Be Prepared To Adjust Your Retirement Budget as Inflation Hits
Brault issued a clever warning about early retirement budgeting: “Prices rise even when (retirement) income stays flat. What feels affordable today may not be later.”
As inflation increases over time (and especially over the timeline of a long retirement), your retirement income risks staying the same. You can combat this by investing so your money grows over time.
Early Retirement May Last Longer Than You Planned
As life expectancies continue to grow, so too does the average length of retirement — which can be stretched even further if you retire early.
Brault said, “Retiring early can mean funding 40 or more years without a paycheck, so planning for a longer life and reviewing your plan every year reduces the risk of running out of money.”
Returning to Work Is Not a Retirement Fail
Brault noted that retirement — especially early retirement — should be viewed less as an escape and more as an added flexibility to your life. Finding a passion project to be a part-time job isn’t a failure of retirement, it’s simply adaptability.
Early Retirement Alone Doesn’t Bring Happiness
It’s important to prepare for the fact that early retirement alone may not make you happy. As Ashley Ritterhouse, a CFP at Curious Crow Financial Planning, told GOBankingRates, “You’ll need to mentally prepare and plan for how you will continue to receive (the) mental benefits” that were previously provided to you by the daily structure of employment. Do not expect the act of retirement alone to make you happy — expect it to be your opportunity to find your happiness.
How You Spend Your Free Time Now Is How You’ll Spend It in Early Retirement
Ritterhouse added that most retired folks think they’ll finally do all the things they never had time for. However, she said most people spend their retirement time the same way they spent their free time prior to retirement.
“If how you spend your free time now does not align with your ideal life, begin incorporating more activities that you’d like to enjoy in retirement into your life before you retire,” she suggested.
You Need To Be Able To Adapt Your Retirement Plan
Ritterhouse said retirees need to be prepared to make adjustments, especially with early retirement.

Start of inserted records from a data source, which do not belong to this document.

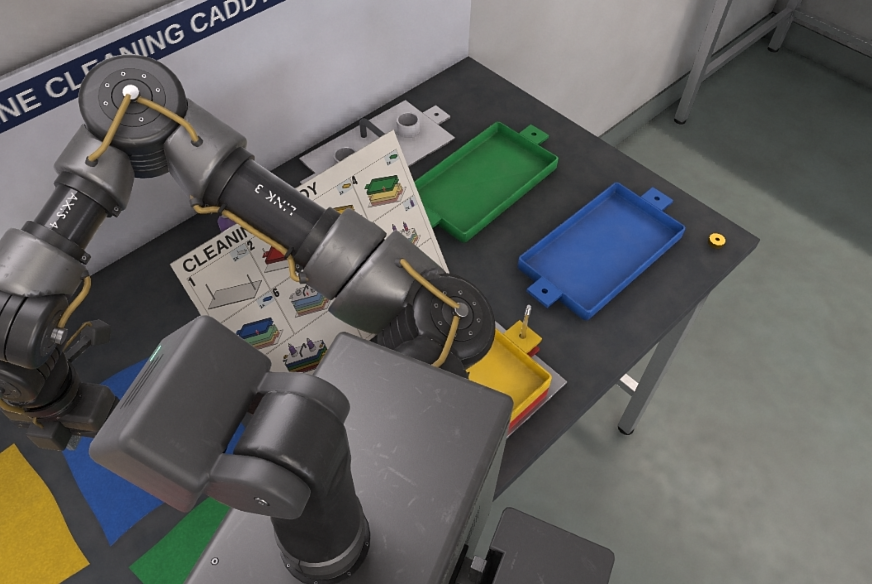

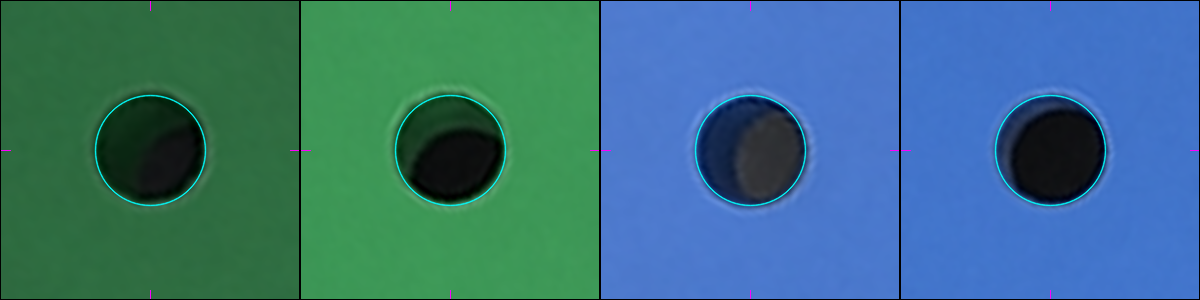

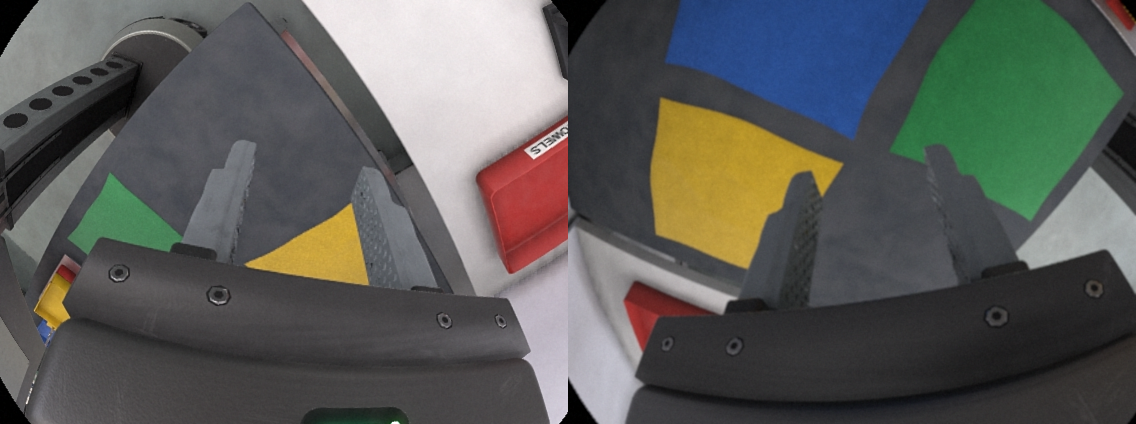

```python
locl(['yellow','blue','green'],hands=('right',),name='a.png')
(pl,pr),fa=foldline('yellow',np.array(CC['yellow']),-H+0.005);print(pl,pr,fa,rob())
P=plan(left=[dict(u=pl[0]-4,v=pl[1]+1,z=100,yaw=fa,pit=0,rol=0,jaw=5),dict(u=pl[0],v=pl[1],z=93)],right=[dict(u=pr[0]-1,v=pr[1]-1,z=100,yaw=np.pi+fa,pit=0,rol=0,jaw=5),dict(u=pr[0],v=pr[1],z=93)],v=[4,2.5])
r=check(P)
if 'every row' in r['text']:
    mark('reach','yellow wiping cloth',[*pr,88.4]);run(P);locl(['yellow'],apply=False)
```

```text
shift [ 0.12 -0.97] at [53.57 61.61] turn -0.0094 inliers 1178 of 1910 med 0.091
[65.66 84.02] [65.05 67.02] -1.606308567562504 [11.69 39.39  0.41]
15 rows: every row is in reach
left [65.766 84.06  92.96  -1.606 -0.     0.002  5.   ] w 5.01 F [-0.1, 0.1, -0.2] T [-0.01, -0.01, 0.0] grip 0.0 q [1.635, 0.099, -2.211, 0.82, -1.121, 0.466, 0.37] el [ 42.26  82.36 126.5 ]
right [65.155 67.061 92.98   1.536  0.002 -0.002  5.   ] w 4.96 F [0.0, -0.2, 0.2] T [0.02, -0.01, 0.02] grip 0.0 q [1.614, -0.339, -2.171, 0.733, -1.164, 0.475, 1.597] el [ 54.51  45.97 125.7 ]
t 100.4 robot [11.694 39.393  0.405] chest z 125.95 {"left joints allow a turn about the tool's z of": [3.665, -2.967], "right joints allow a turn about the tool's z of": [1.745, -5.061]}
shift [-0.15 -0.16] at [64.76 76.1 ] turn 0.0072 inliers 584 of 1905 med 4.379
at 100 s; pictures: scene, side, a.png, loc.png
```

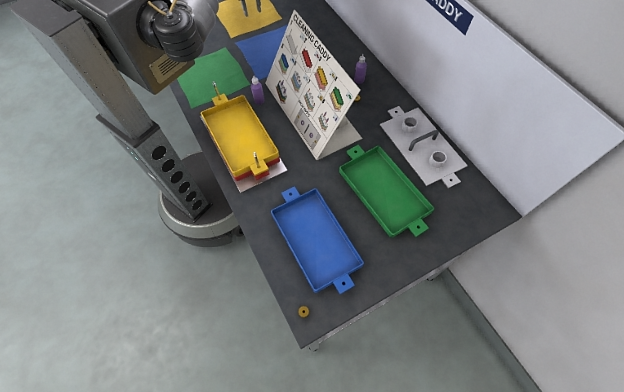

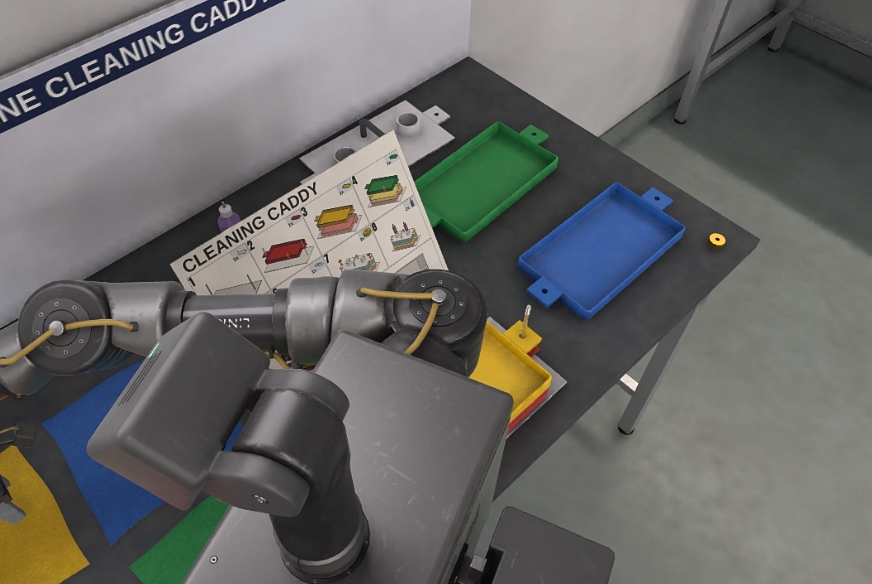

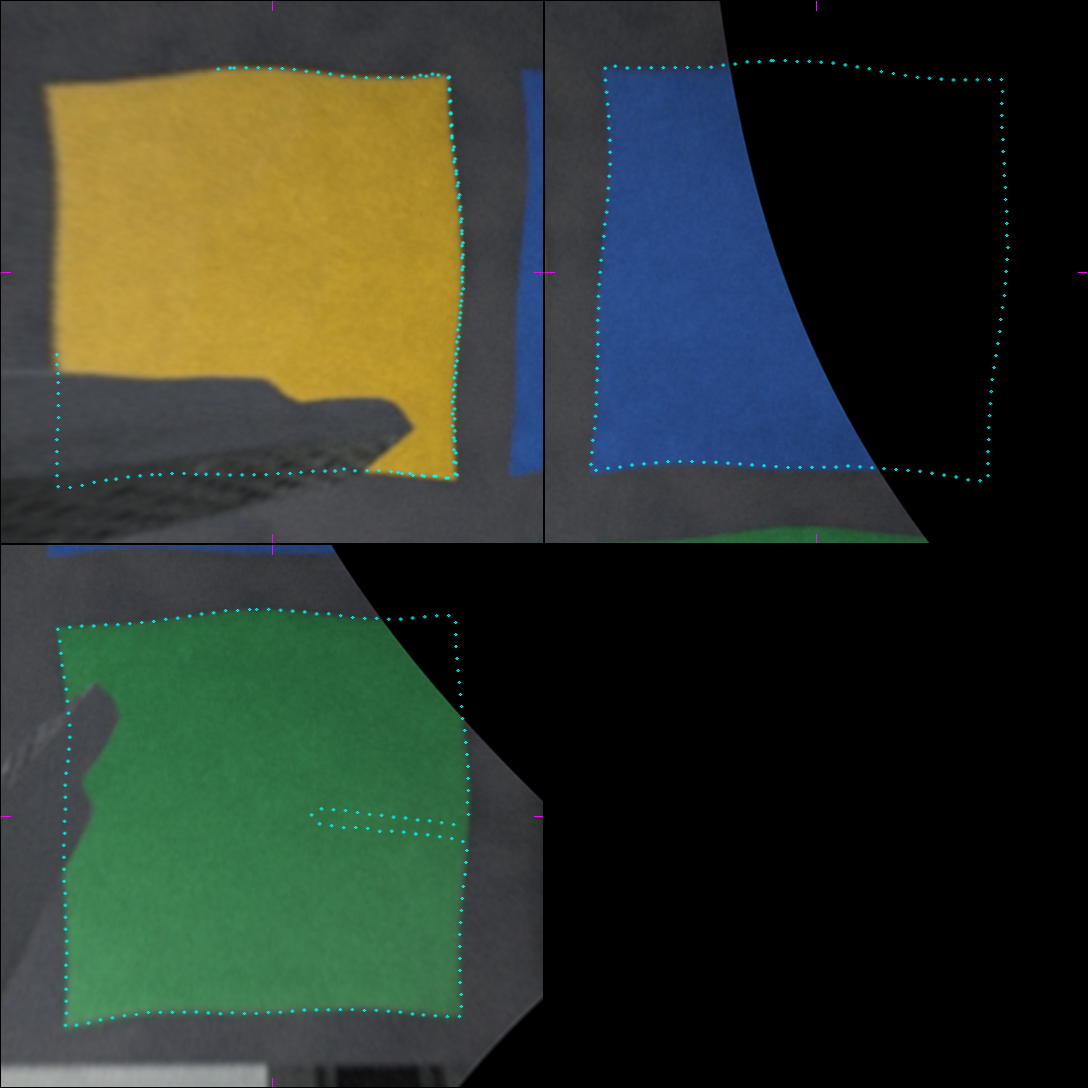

“When you retire early, your portfolio will need to support your living expenses for a longer period of time than a traditional retirement, so there may be a greater chance of needing to make adjustments,” she said.
She recommended “stress-testing” your retirement plan to protect against the unpredictable and to “have a plan for what you can adjust,” should you be forced to adapt to large-scale changes during retirement.

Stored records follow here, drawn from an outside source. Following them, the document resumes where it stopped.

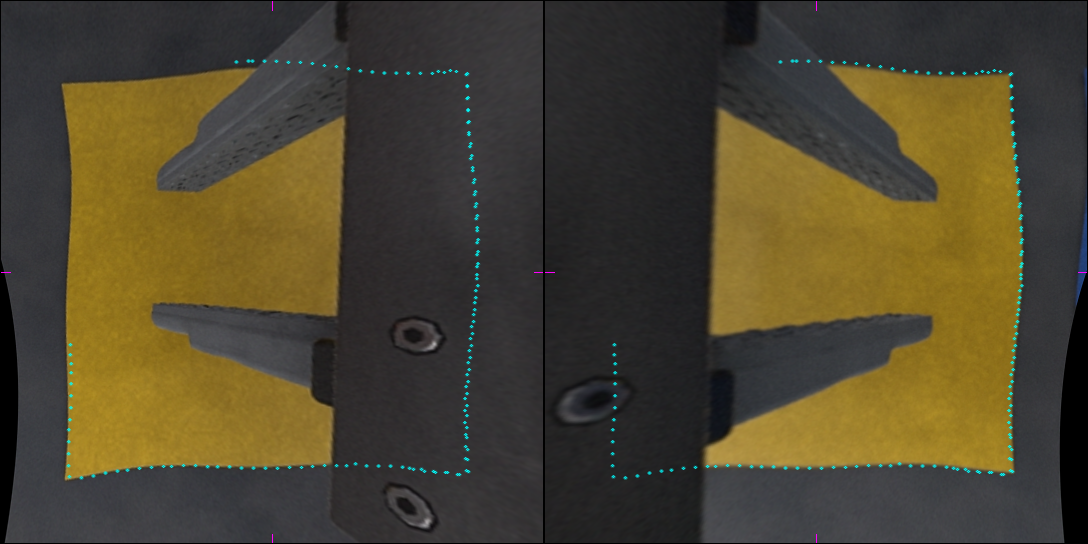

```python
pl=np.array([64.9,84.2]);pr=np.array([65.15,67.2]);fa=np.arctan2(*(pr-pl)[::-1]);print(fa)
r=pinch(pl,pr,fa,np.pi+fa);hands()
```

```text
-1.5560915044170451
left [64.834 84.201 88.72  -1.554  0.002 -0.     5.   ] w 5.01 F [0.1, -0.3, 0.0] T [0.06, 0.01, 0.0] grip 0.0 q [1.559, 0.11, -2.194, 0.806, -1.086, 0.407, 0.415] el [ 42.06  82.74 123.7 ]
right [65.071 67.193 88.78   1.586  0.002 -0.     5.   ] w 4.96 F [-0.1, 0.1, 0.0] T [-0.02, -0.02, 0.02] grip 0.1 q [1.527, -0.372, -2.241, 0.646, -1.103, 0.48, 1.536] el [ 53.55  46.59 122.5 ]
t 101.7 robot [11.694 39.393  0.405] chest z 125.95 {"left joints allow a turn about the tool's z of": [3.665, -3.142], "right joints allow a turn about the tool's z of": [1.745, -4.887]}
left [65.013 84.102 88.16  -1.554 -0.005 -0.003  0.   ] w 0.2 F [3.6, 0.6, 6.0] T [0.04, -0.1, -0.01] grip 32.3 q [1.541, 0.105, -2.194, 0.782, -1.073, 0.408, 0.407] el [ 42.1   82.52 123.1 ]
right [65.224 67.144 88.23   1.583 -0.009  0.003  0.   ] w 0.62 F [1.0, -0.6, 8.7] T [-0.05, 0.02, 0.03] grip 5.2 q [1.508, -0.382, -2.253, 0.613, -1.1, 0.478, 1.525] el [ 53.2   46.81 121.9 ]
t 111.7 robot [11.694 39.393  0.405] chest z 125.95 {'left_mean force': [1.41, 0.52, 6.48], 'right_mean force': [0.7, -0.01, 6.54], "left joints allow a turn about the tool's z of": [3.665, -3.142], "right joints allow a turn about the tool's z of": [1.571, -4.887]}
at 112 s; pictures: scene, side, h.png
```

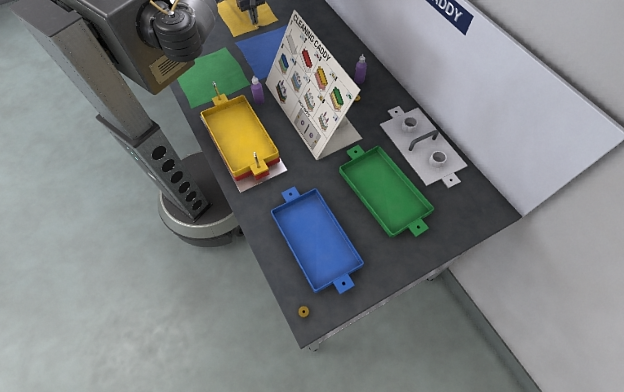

The First Decade of Retirement Is Often the Riskiest
According to Bill Harris, CEO and founder of Evergreen Wealth, the riskiest decade in your retirement will likely be the first.
“A market downturn during the first decade of retirement can materially affect a long-term financial plan,” he said, “especially if investments must be sold to cover living expenses.”

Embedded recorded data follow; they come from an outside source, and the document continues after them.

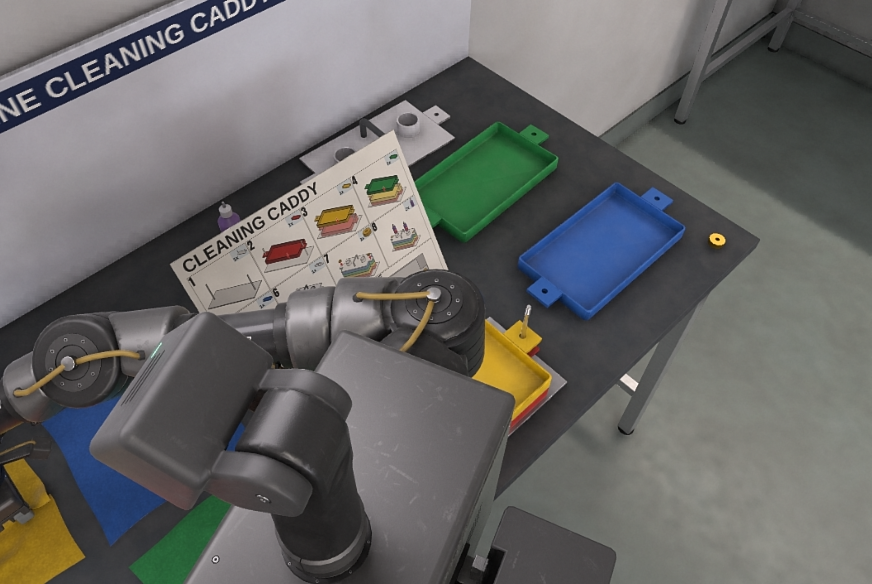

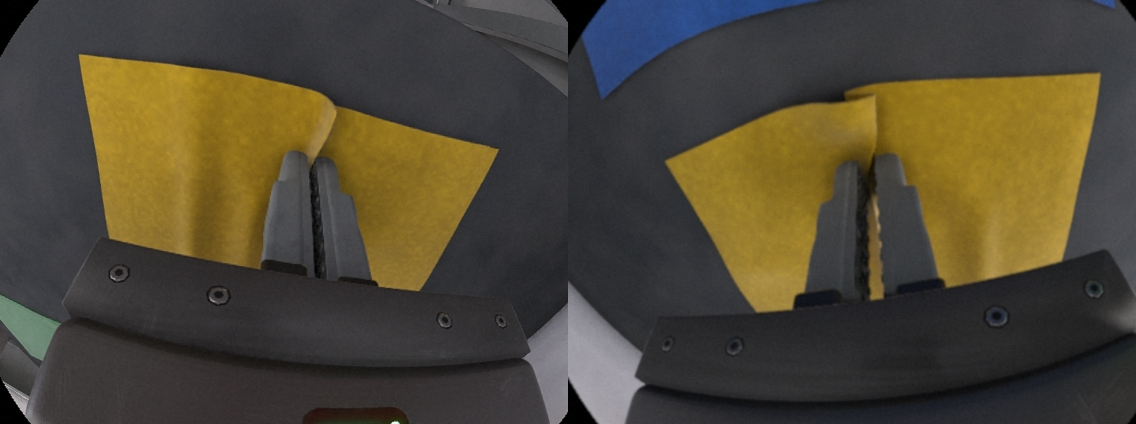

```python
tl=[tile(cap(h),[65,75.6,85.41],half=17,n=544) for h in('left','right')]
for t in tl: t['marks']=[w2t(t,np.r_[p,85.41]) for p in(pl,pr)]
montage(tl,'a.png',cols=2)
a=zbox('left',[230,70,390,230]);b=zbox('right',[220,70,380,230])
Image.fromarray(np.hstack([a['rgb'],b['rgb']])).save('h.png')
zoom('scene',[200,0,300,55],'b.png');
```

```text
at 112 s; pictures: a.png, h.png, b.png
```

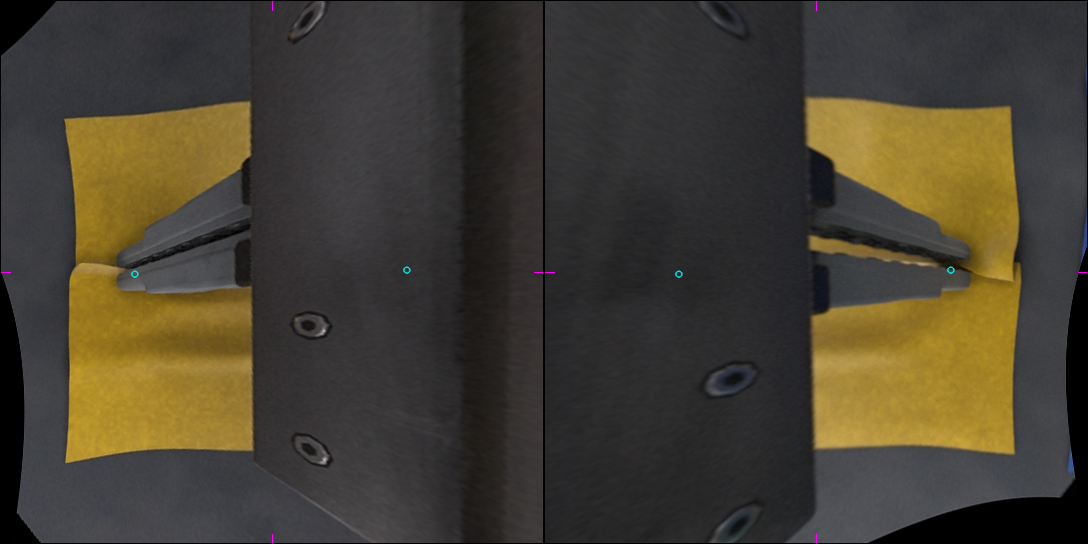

He suggested that managing these risks means building (and holding onto) cash reserves, pulling from a variety of income sources and avoiding a retirement plan that leans entirely on portfolio withdrawals.
Social Security and Pension Decisions Can Be Permanent
“Claiming Social Security early can permanently reduce your benefit by about 25% to 30%,” Harris warned, “but what many retirees miss is the opportunity in the years before claiming.”
He suggested that those low-income years can be used for strategic Roth conversions and/or withdrawals from various taxable accounts. Doing so can lower future taxes, delay Social Security and reduce required minimum distributions.